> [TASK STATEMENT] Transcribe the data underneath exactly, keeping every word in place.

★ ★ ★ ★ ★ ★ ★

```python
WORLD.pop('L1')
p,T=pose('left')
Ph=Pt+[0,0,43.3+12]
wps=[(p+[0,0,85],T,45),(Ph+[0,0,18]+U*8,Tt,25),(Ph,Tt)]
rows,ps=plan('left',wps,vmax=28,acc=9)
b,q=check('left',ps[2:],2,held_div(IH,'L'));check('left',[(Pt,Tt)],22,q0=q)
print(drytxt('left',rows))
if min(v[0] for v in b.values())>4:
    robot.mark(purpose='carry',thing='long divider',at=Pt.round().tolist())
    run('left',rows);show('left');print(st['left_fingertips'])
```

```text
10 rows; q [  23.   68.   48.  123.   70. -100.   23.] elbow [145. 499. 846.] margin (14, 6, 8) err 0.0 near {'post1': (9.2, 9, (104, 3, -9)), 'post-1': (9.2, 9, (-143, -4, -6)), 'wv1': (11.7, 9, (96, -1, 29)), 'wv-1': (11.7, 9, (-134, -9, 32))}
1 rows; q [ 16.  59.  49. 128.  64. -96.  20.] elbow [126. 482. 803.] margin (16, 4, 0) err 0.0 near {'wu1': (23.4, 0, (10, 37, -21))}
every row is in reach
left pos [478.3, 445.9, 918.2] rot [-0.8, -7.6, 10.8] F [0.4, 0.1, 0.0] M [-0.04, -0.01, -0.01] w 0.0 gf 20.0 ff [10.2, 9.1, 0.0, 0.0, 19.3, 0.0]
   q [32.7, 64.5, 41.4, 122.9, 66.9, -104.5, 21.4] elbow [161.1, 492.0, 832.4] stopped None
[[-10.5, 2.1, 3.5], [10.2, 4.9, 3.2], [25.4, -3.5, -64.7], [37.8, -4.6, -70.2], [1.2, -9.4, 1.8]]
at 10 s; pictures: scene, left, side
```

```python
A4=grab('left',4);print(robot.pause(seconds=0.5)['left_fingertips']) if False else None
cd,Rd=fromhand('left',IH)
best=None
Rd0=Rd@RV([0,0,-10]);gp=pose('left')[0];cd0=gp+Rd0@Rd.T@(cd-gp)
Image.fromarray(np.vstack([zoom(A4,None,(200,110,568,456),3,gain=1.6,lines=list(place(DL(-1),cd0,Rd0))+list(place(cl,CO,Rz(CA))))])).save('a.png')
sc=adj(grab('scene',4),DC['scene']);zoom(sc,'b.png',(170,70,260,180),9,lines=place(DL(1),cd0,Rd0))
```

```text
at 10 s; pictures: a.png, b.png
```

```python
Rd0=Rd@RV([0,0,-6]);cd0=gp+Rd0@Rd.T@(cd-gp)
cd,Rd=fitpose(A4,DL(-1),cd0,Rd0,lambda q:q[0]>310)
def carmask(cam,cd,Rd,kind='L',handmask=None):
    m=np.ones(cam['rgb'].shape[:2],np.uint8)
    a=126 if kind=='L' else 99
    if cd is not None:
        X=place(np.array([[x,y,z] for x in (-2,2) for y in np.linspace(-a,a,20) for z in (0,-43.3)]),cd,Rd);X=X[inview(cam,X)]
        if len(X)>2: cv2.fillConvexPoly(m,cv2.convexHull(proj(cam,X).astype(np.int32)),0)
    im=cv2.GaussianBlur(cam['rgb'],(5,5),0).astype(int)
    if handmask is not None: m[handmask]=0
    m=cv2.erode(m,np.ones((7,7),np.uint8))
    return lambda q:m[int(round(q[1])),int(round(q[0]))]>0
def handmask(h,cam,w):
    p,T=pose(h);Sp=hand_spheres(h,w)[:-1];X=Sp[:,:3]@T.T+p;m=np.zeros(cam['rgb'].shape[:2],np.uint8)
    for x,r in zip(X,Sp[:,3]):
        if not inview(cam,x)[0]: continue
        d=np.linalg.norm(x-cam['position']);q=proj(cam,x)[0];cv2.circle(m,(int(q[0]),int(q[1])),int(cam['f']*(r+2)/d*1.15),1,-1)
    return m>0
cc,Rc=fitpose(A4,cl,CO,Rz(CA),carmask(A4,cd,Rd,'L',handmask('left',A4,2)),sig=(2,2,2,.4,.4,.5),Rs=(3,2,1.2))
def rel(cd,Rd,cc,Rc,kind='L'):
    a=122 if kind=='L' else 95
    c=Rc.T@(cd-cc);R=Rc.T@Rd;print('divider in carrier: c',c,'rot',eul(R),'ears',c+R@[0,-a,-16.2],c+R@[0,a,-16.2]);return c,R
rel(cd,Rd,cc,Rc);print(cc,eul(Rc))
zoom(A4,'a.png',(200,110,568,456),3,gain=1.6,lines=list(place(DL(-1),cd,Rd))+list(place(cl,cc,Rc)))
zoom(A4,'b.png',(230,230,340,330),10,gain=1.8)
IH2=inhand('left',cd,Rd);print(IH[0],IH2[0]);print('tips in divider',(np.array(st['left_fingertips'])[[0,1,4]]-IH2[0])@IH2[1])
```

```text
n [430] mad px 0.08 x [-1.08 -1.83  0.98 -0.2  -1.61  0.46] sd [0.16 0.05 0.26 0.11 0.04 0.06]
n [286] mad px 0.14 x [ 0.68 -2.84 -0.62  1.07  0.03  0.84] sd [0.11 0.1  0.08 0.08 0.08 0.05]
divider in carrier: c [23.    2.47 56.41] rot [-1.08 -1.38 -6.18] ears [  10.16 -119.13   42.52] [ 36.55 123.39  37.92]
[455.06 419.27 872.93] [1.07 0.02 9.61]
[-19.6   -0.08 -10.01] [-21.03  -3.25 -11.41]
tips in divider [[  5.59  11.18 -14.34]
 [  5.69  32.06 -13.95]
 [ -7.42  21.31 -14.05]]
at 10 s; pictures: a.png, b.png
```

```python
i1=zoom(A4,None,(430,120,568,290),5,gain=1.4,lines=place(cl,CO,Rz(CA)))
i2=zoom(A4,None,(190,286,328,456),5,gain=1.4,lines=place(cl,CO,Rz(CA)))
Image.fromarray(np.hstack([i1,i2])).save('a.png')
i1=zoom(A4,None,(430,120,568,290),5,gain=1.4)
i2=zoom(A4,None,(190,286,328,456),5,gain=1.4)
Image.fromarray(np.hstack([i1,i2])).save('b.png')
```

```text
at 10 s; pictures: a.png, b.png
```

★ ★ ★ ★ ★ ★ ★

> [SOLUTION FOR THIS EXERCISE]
```python
WORLD.pop('L1')
p,T=pose('left')
Ph=Pt+[0,0,43.3+12]
wps=[(p+[0,0,85],T,45),(Ph+[0,0,18]+U*8,Tt,25),(Ph,Tt)]
rows,ps=plan('left',wps,vmax=28,acc=9)
b,q=check('left',ps[2:],2,held_div(IH,'L'));check('left',[(Pt,Tt)],22,q0=q)
print(drytxt('left',rows))
if min(v[0] for v in b.values())>4:
    robot.mark(purpose='carry',thing='long divider',at=Pt.round().tolist())
    run('left',rows);show('left');print(st['left_fingertips'])
```

```text
10 rows; q [  23.   68.   48.  123.   70. -100.   23.] elbow [145. 499. 846.] margin (14, 6, 8) err 0.0 near {'post1': (9.2, 9, (104, 3, -9)), 'post-1': (9.2, 9, (-143, -4, -6)), 'wv1': (11.7, 9, (96, -1, 29)), 'wv-1': (11.7, 9, (-134, -9, 32))}
1 rows; q [ 16.  59.  49. 128.  64. -96.  20.] elbow [126. 482. 803.] margin (16, 4, 0) err 0.0 near {'wu1': (23.4, 0, (10, 37, -21))}
every row is in reach
left pos [478.3, 445.9, 918.2] rot [-0.8, -7.6, 10.8] F [0.4, 0.1, 0.0] M [-0.04, -0.01, -0.01] w 0.0 gf 20.0 ff [10.2, 9.1, 0.0, 0.0, 19.3, 0.0]
   q [32.7, 64.5, 41.4, 122.9, 66.9, -104.5, 21.4] elbow [161.1, 492.0, 832.4] stopped None
[[-10.5, 2.1, 3.5], [10.2, 4.9, 3.2], [25.4, -3.5, -64.7], [37.8, -4.6, -70.2], [1.2, -9.4, 1.8]]
at 10 s; pictures: scene, left, side
```

```python
A4=grab('left',4);print(robot.pause(seconds=0.5)['left_fingertips']) if False else None
cd,Rd=fromhand('left',IH)
best=None
Rd0=Rd@RV([0,0,-10]);gp=pose('left')[0];cd0=gp+Rd0@Rd.T@(cd-gp)
Image.fromarray(np.vstack([zoom(A4,None,(200,110,568,456),3,gain=1.6,lines=list(place(DL(-1),cd0,Rd0))+list(place(cl,CO,Rz(CA))))])).save('a.png')
sc=adj(grab('scene',4),DC['scene']);zoom(sc,'b.png',(170,70,260,180),9,lines=place(DL(1),cd0,Rd0))
```

```text
at 10 s; pictures: a.png, b.png
```

```python
Rd0=Rd@RV([0,0,-6]);cd0=gp+Rd0@Rd.T@(cd-gp)
cd,Rd=fitpose(A4,DL(-1),cd0,Rd0,lambda q:q[0]>310)
def carmask(cam,cd,Rd,kind='L',handmask=None):
    m=np.ones(cam['rgb'].shape[:2],np.uint8)
    a=126 if kind=='L' else 99
    if cd is not None:
        X=place(np.array([[x,y,z] for x in (-2,2) for y in np.linspace(-a,a,20) for z in (0,-43.3)]),cd,Rd);X=X[inview(cam,X)]
        if len(X)>2: cv2.fillConvexPoly(m,cv2.convexHull(proj(cam,X).astype(np.int32)),0)
    im=cv2.GaussianBlur(cam['rgb'],(5,5),0).astype(int)
    if handmask is not None: m[handmask]=0
    m=cv2.erode(m,np.ones((7,7),np.uint8))
    return lambda q:m[int(round(q[1])),int(round(q[0]))]>0
def handmask(h,cam,w):
    p,T=pose(h);Sp=hand_spheres(h,w)[:-1];X=Sp[:,:3]@T.T+p;m=np.zeros(cam['rgb'].shape[:2],np.uint8)
    for x,r in zip(X,Sp[:,3]):
        if not inview(cam,x)[0]: continue
        d=np.linalg.norm(x-cam['position']);q=proj(cam,x)[0];cv2.circle(m,(int(q[0]),int(q[1])),int(cam['f']*(r+2)/d*1.15),1,-1)
    return m>0
cc,Rc=fitpose(A4,cl,CO,Rz(CA),carmask(A4,cd,Rd,'L',handmask('left',A4,2)),sig=(2,2,2,.4,.4,.5),Rs=(3,2,1.2))
def rel(cd,Rd,cc,Rc,kind='L'):
    a=122 if kind=='L' else 95
    c=Rc.T@(cd-cc);R=Rc.T@Rd;print('divider in carrier: c',c,'rot',eul(R),'ears',c+R@[0,-a,-16.2],c+R@[0,a,-16.2]);return c,R
rel(cd,Rd,cc,Rc);print(cc,eul(Rc))
zoom(A4,'a.png',(200,110,568,456),3,gain=1.6,lines=list(place(DL(-1),cd,Rd))+list(place(cl,cc,Rc)))
zoom(A4,'b.png',(230,230,340,330),10,gain=1.8)
IH2=inhand('left',cd,Rd);print(IH[0],IH2[0]);print('tips in divider',(np.array(st['left_fingertips'])[[0,1,4]]-IH2[0])@IH2[1])
```

```text
n [430] mad px 0.08 x [-1.08 -1.83  0.98 -0.2  -1.61  0.46] sd [0.16 0.05 0.26 0.11 0.04 0.06]
n [286] mad px 0.14 x [ 0.68 -2.84 -0.62  1.07  0.03  0.84] sd [0.11 0.1  0.08 0.08 0.08 0.05]
divider in carrier: c [23.    2.47 56.41] rot [-1.08 -1.38 -6.18] ears [  10.16 -119.13   42.52] [ 36.55 123.39  37.92]
[455.06 419.27 872.93] [1.07 0.02 9.61]
[-19.6   -0.08 -10.01] [-21.03  -3.25 -11.41]
tips in divider [[  5.59  11.18 -14.34]
 [  5.69  32.06 -13.95]
 [ -7.42  21.31 -14.05]]
at 10 s; pictures: a.png, b.png
```

```python
i1=zoom(A4,None,(430,120,568,290),5,gain=1.4,lines=place(cl,CO,Rz(CA)))
i2=zoom(A4,None,(190,286,328,456),5,gain=1.4,lines=place(cl,CO,Rz(CA)))
Image.fromarray(np.hstack([i1,i2])).save('a.png')
i1=zoom(A4,None,(430,120,568,290),5,gain=1.4)
i2=zoom(A4,None,(190,286,328,456),5,gain=1.4)
Image.fromarray(np.hstack([i1,i2])).save('b.png')
```

```text
at 10 s; pictures: a.png, b.png
```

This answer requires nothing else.